Omics approaches to explore cellular signaling networks

Receptor Tyrosine Kinases (RTKs) are fundamental molecular sensors that enable cells to interpret their environment and to decide whether to grow, move, differentiate, or die. RTKs reside at the plasma membrane, but can also enter into the cell, accumulate in specific cytoplasmic areas named endosomes and go back to the cell surface. This process is called receptor trafficking. Trafficking from and to the plasma membrane alters the way in which RTKs transmit the environmental signals that allow cells to interpret their surroundings. In particular, receptor accumulation into endosomes (internalization) followed by recycling to the cell surface regulates intracellular signaling cascades leading to the activation of specific long-term cellular responses. Importantly, such imbalances in receptor trafficking have been associated with human diseases (i.e. breast cancer), making this process a key focal point for study in biosciences.

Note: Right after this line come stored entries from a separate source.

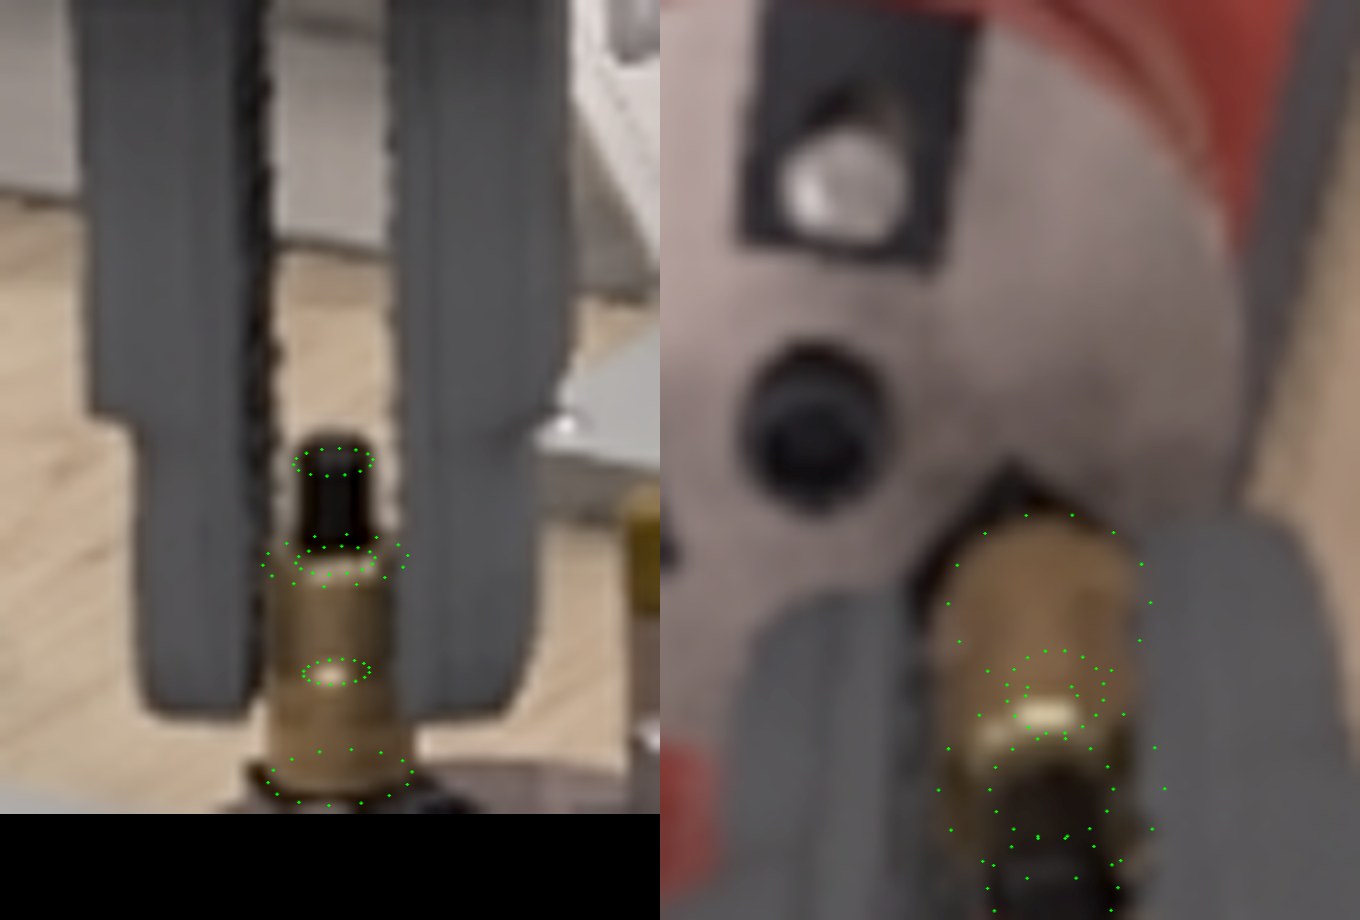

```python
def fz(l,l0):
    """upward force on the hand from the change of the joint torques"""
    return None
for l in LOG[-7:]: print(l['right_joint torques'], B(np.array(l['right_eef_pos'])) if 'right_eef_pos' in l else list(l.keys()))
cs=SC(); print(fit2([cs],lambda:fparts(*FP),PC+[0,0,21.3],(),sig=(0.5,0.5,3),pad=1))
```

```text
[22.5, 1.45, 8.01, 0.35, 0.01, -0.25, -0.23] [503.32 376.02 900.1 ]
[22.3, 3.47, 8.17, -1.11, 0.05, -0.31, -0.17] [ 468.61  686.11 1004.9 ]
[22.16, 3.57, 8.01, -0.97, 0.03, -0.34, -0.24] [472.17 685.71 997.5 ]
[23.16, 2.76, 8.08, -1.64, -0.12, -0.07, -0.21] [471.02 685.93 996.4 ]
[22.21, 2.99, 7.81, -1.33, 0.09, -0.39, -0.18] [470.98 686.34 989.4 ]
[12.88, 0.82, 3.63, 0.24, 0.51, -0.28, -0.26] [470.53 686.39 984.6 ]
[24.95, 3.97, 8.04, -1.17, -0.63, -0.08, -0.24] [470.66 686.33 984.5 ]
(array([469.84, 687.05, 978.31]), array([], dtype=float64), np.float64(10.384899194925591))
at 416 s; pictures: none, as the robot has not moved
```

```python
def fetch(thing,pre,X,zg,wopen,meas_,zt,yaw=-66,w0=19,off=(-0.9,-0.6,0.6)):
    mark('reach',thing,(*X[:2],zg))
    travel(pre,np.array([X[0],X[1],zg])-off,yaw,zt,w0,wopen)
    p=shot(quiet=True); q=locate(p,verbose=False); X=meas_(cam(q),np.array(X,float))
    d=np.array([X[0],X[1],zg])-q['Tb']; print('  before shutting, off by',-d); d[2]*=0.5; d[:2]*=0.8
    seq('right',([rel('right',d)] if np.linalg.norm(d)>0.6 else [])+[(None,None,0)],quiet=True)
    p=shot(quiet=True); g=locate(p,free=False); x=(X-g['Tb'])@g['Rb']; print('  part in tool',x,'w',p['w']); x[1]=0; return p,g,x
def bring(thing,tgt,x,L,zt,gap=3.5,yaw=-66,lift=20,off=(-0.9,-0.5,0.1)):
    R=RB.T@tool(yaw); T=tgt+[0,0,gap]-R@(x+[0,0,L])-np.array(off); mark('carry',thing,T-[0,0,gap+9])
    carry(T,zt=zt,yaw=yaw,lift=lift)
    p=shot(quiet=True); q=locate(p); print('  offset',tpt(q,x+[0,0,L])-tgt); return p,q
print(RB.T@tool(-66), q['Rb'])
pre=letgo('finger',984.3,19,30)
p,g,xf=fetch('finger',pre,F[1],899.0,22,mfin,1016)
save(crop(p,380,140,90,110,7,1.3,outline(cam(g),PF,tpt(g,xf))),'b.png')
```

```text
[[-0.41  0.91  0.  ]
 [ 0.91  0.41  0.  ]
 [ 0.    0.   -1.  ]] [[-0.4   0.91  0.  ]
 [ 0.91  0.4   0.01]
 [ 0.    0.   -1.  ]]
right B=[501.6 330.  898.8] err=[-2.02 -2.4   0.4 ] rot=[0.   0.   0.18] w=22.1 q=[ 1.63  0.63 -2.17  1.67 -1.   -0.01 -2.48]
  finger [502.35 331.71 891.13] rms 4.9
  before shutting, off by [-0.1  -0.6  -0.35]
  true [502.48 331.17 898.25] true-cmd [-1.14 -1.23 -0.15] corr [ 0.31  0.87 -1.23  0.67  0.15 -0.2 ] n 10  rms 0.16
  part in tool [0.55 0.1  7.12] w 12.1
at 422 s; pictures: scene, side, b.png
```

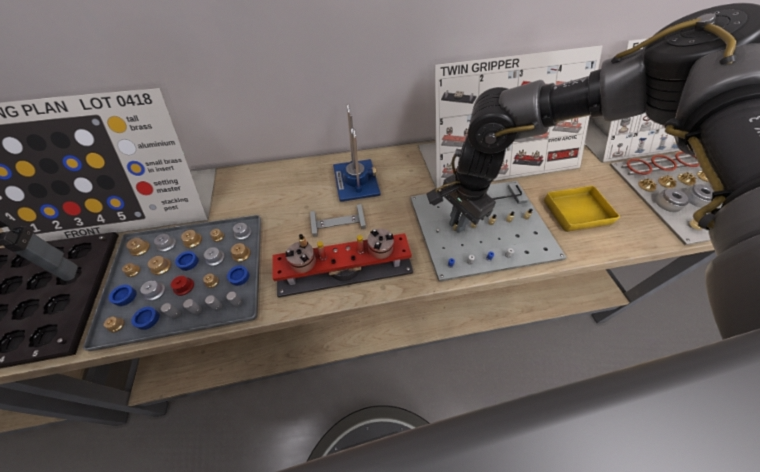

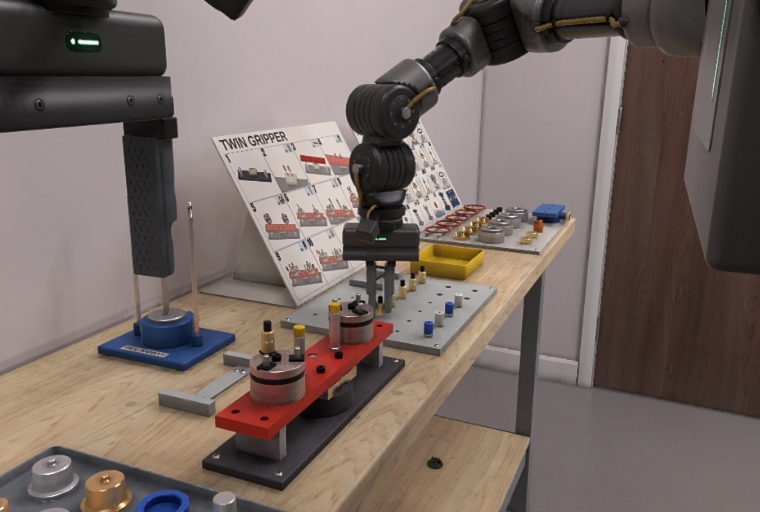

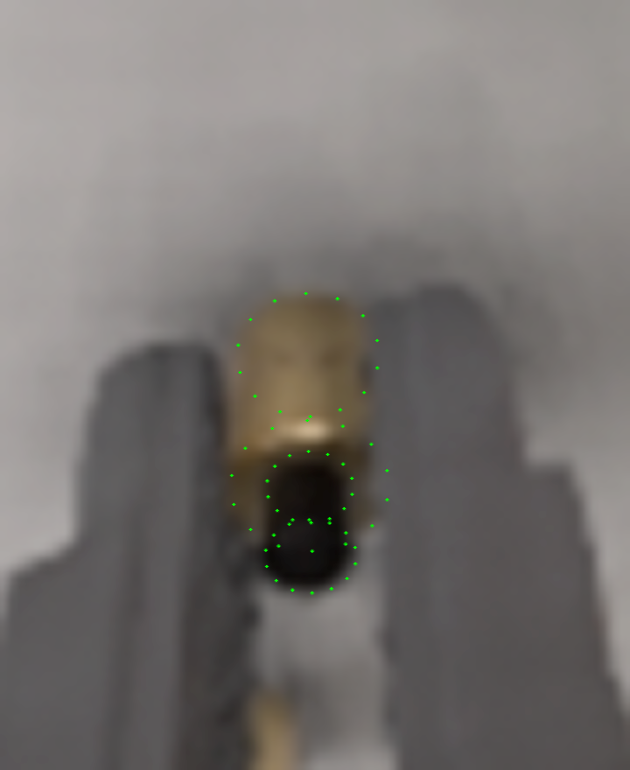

Using a highly multidisciplinary approach this project aims to uncover the key regulators of RTK trafficking and their influence on signaling specificity and cellular decisions.
Focusing on Fibroblast Growth Factor Receptor 2b (FGFR2b), which plays major roles during development and cancer progression, we have identified the kinase RSK2 as a novel regulator of FGFR2b trafficking and outputs upon stimulation with certain ligands. 'Functional proteomics', which integrates quantitative Mass Spectrometry (MS)-based proteomics, bioinformatics, functional assays, and imaging techniques, and RNA-seq will be used to generate RSK2-dependent signatures to be validated in FGFR2b trafficking and cellular assays in 2D and 3D cell culture. The specific aims of this project are:

1) To dissect the role of RSK2 in FGFR2b trafficking using immunofluorescence- and biochemical-based assays in epithelial cells where the expression level of RSK2 will be manipulated (i.e. CRISPR/Cas9 technology).
2) To generate a comprehensive RSK2-dependent signature in epithelial cells performing MS-based phosphoproteomics upon early time points stimulation, and quantitative proteomics and RNA-seq upon late time points stimulation, followed by bioinformatics analysis to integrate all these data sets. Selected candidates will be validated using trafficking and functional assays.
3) To explore how RSK2 affects cellular outputs, i.e. cell migration, in cells depleted of RSK2.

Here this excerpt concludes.